Sleeping sickness is endemic to Africa and generally infects extremely poor people who live in remote regions. According to Aksoy, the sick often suffer from the disease for years before seeking treatment, causing them and those caring for them to miss work and spend their savings on traditional medicines. In the case of the most recent epidemics, incidence of disease, particularly in West Africa was reduced to less than 3,000 cases thanks to an ambitious campaign led by WHO, many nongovernmental organizations, and a public–private partnership with Sanofi-Aventis and Bayer that donated the necessary drugs for distribution in affected countries.

Aksoy and her collaborator Dr. Grace Murilla from KALRO-BRI Kenya standing alongside a tsetse trap. “It is due to the success of control campaigns like this that we are hoping to eliminate sleeping sickness as a public health problem by 2020 in West Africa,” said Aksoy. “However, while we work toward this goal, the presence of tsetse in disease-endemic areas will continue to place an estimated 70 million people in sub-Saharan Africa at risk.
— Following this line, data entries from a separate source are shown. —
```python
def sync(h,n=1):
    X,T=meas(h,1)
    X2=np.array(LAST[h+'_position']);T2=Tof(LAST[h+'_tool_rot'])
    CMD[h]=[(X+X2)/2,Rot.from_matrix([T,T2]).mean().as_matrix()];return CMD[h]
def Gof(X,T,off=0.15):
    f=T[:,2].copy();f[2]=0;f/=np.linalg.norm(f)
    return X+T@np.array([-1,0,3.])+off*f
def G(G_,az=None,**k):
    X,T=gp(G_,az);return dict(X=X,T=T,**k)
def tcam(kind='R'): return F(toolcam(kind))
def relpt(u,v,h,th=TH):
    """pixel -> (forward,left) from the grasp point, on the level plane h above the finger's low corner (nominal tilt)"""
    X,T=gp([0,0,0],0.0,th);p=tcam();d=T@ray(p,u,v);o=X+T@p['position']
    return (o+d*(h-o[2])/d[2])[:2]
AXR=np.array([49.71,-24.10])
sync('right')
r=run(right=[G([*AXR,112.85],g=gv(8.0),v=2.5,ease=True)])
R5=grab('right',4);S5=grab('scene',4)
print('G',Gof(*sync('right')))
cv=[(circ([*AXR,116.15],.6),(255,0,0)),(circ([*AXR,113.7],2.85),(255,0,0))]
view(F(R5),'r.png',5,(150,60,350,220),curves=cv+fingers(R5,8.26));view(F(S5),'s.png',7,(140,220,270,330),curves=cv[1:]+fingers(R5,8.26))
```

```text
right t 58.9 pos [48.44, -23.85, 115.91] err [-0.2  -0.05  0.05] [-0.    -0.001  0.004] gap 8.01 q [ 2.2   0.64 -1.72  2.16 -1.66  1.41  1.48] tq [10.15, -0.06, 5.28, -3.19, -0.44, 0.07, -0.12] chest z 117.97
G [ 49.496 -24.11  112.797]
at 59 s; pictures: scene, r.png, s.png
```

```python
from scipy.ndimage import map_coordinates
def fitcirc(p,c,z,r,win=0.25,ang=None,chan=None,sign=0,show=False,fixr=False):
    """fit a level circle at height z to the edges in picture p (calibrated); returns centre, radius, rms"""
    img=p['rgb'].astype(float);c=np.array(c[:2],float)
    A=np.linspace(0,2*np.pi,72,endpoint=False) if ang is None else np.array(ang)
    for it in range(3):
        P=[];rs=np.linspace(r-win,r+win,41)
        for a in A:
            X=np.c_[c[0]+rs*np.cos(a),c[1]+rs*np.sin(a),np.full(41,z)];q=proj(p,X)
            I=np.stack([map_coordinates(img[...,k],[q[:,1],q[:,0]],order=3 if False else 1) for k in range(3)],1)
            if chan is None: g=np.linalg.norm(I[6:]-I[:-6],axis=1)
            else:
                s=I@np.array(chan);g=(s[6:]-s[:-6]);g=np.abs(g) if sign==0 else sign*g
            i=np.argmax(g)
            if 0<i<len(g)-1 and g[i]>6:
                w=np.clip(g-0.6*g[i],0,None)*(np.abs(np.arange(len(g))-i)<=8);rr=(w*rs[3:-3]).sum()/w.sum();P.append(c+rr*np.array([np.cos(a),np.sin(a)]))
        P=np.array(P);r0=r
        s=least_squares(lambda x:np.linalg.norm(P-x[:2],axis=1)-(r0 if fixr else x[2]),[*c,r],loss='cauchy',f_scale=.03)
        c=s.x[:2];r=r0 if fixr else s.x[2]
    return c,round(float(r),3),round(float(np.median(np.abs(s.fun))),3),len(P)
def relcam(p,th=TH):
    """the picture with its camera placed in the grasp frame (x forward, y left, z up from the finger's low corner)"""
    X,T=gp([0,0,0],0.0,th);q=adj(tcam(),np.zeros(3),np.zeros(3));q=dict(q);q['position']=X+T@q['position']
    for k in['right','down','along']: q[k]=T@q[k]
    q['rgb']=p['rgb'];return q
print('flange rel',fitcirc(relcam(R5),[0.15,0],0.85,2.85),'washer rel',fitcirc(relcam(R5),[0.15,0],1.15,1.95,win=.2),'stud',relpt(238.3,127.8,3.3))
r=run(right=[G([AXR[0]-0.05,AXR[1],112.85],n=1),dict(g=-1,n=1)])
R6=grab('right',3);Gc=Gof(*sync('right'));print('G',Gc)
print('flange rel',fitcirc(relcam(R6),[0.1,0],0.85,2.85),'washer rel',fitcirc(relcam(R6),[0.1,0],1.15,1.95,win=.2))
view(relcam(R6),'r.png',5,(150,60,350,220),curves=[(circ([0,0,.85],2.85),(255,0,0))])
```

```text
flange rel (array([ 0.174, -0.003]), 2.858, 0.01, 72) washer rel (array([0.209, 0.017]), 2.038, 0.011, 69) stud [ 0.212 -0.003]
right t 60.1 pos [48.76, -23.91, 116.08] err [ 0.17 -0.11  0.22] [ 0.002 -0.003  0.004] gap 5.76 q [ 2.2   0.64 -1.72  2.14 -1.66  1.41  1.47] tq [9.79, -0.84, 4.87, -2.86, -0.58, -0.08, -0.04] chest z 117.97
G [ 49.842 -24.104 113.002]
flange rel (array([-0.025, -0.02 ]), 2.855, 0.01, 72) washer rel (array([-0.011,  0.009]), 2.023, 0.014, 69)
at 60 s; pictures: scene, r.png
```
“In particular, unlike West Africa, in East Africa the disease can be spread from both domestic and wild animals to humans, which greatly increases the risk and requires greater incorporation of tsetse control methods,” explained Aksoy.

For this reason, Aksoy and her team here at Yale continue to research an additional control strategy called para-transgenic expression, where they introduce and synthesize proteins that target trypanosomes in microbes cultivated from the gut of tsetse flies. By repopulating the fly’s guts with such organisms, they hope to interfere with parasite development in the gut — which will, in turn, block transmission of the disease to humans and animals. Through implementation of this approach and others still being explored they hope to find a cost-effective method to reduce parasite transmission in tsetse populations in areas where disease transmission risk is high.

In addition to her and her team’s efforts to investigate ways to control sleeping sickness, Aksoy has been a strong advocate for building research capacity in Africa to combat the disease. Support from the Fogarty International Center, part of the United States National Institutes of Health, has enabled her and her collaborators at Yale to work to help train the next generation of African scientists and scholars with their peers at the Biotechnology Research Center of Kenya Agricultural & Livestock Research Organization, Kenya Medical Research Institute, International Center for Insect Ecology and Physiology, Makere University, Gulu University, and The South Africa National Bioinformatics Institute, among others.